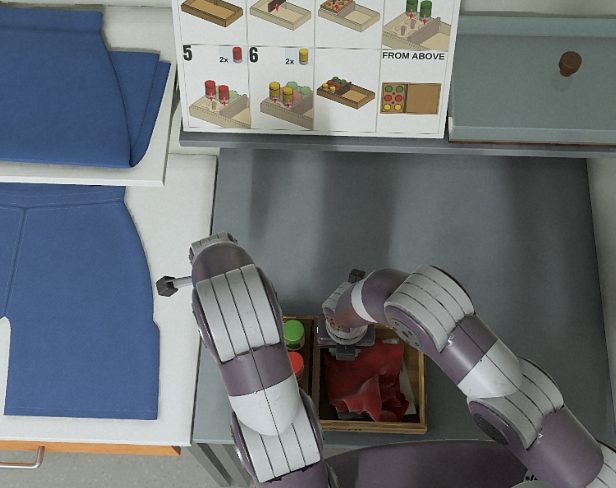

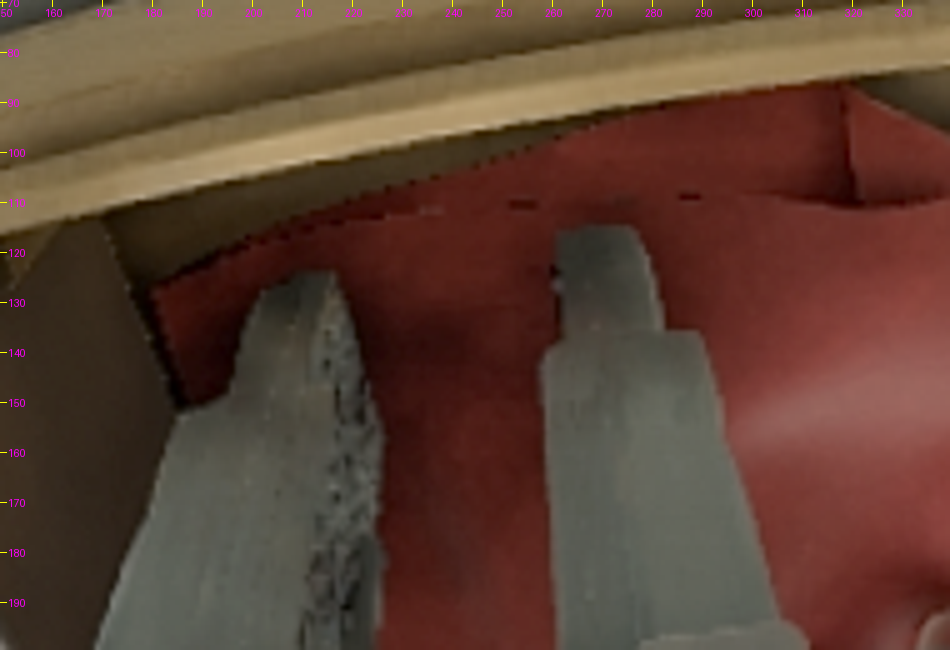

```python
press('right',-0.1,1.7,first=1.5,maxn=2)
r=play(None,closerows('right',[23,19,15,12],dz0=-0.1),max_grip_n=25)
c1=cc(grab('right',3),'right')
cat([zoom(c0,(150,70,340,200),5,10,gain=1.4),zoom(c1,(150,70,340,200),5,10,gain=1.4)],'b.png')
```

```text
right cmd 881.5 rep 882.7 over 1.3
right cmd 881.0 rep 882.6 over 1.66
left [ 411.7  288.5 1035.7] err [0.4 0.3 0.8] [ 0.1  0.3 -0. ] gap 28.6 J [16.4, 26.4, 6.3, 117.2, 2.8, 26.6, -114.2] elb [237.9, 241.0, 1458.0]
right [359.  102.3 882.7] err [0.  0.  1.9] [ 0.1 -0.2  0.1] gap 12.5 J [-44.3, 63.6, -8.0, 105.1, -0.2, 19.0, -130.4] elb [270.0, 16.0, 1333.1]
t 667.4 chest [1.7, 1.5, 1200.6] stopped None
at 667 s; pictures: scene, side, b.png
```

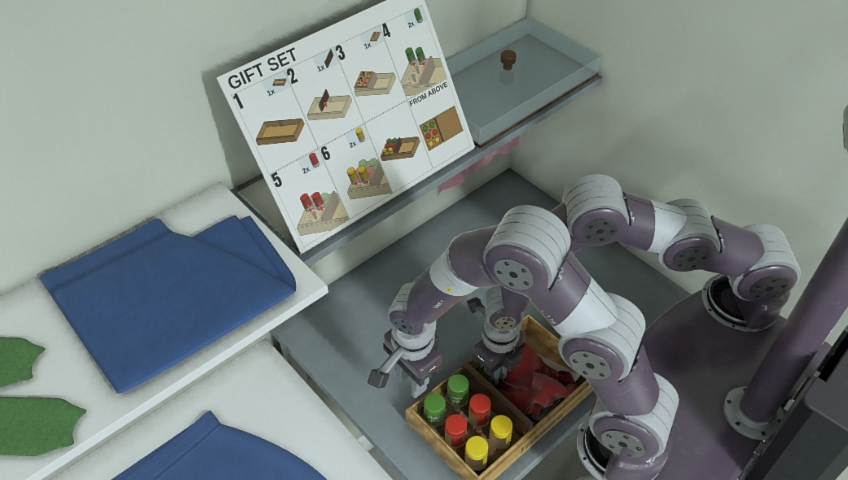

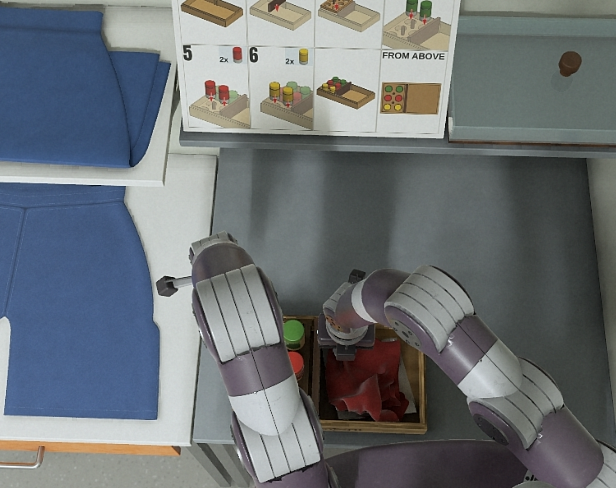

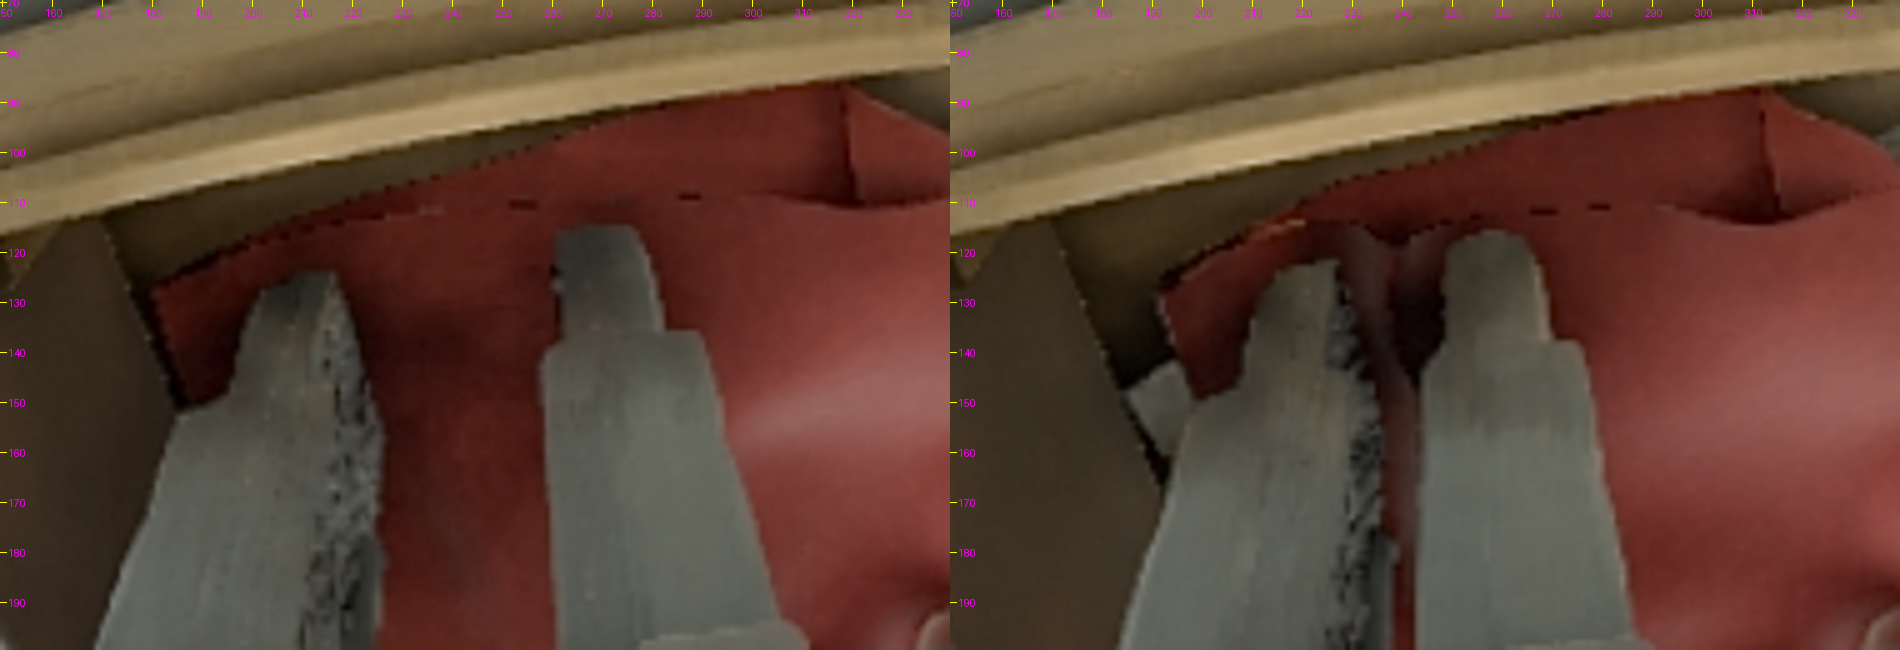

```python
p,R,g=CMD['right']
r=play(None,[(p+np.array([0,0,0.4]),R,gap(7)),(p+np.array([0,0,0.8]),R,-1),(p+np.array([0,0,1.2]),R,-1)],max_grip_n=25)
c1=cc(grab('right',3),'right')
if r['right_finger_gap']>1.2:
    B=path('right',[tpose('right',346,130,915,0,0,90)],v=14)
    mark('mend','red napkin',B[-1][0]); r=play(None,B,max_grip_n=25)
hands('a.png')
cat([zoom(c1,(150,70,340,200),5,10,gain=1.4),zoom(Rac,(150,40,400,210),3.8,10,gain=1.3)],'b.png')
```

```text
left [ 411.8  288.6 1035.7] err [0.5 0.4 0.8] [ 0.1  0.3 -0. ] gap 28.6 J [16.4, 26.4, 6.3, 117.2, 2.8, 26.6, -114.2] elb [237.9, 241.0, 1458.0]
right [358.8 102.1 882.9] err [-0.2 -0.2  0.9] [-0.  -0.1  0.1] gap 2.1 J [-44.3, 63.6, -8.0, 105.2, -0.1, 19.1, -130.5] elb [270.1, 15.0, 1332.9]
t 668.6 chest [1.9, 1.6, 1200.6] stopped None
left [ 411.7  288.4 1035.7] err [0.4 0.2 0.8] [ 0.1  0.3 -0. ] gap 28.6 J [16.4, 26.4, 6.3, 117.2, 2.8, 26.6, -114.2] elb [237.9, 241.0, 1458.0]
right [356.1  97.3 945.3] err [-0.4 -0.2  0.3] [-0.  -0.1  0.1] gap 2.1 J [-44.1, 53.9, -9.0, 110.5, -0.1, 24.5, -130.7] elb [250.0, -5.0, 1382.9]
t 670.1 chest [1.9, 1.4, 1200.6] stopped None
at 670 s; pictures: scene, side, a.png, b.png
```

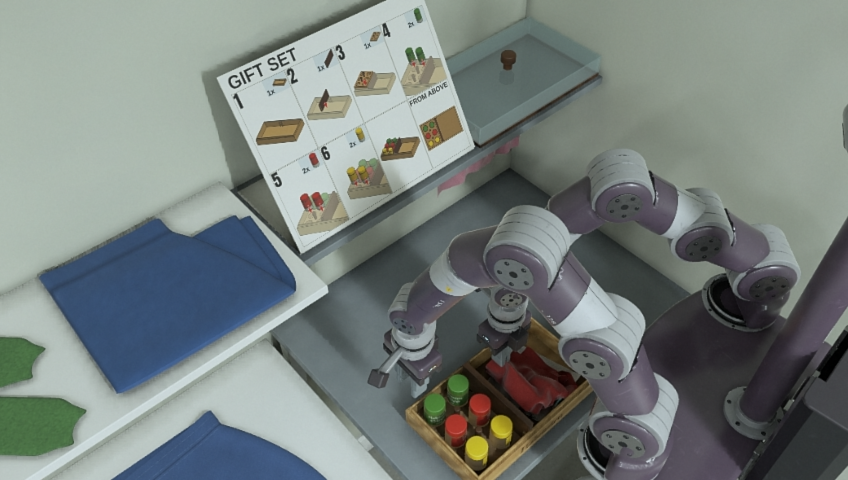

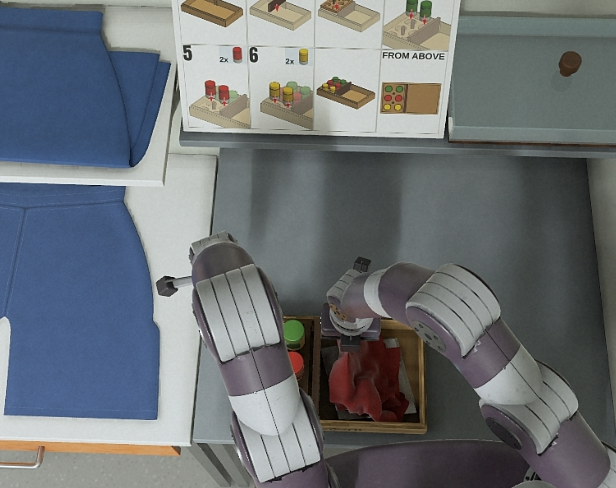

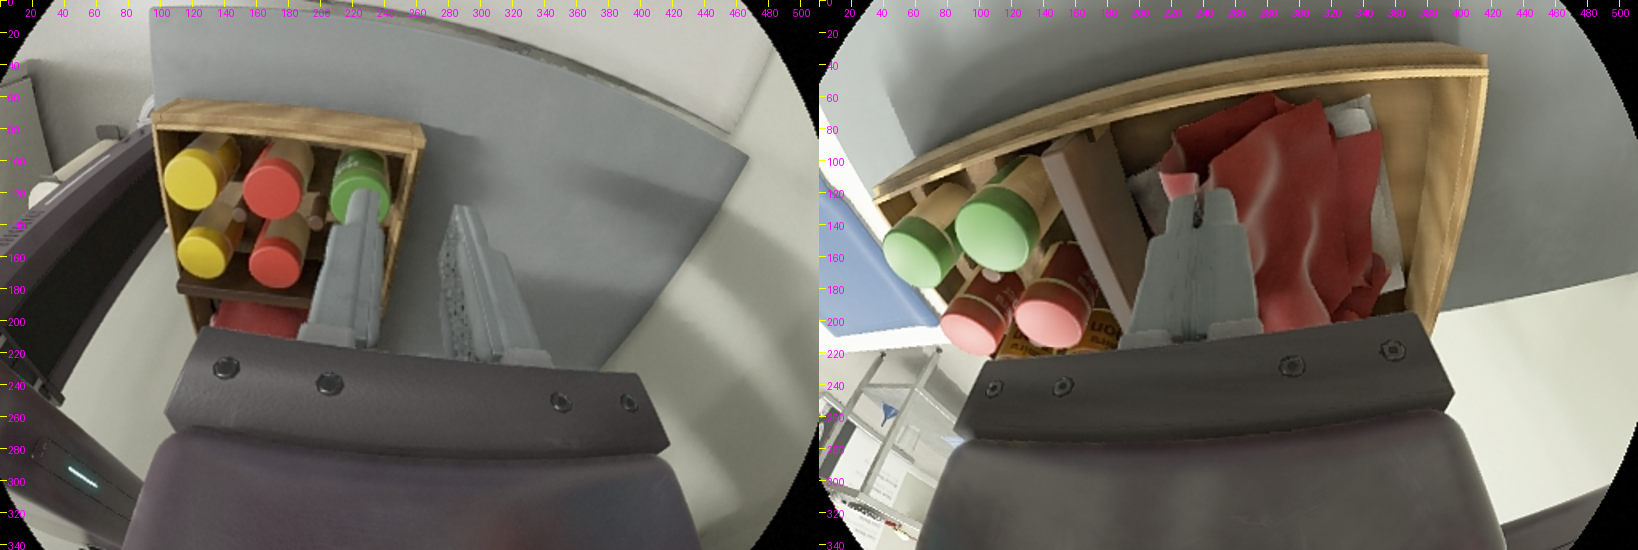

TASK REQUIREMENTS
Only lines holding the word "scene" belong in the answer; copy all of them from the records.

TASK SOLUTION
at 667 s; pictures: scene, side, b.png
at 670 s; pictures: scene, side, a.png, b.png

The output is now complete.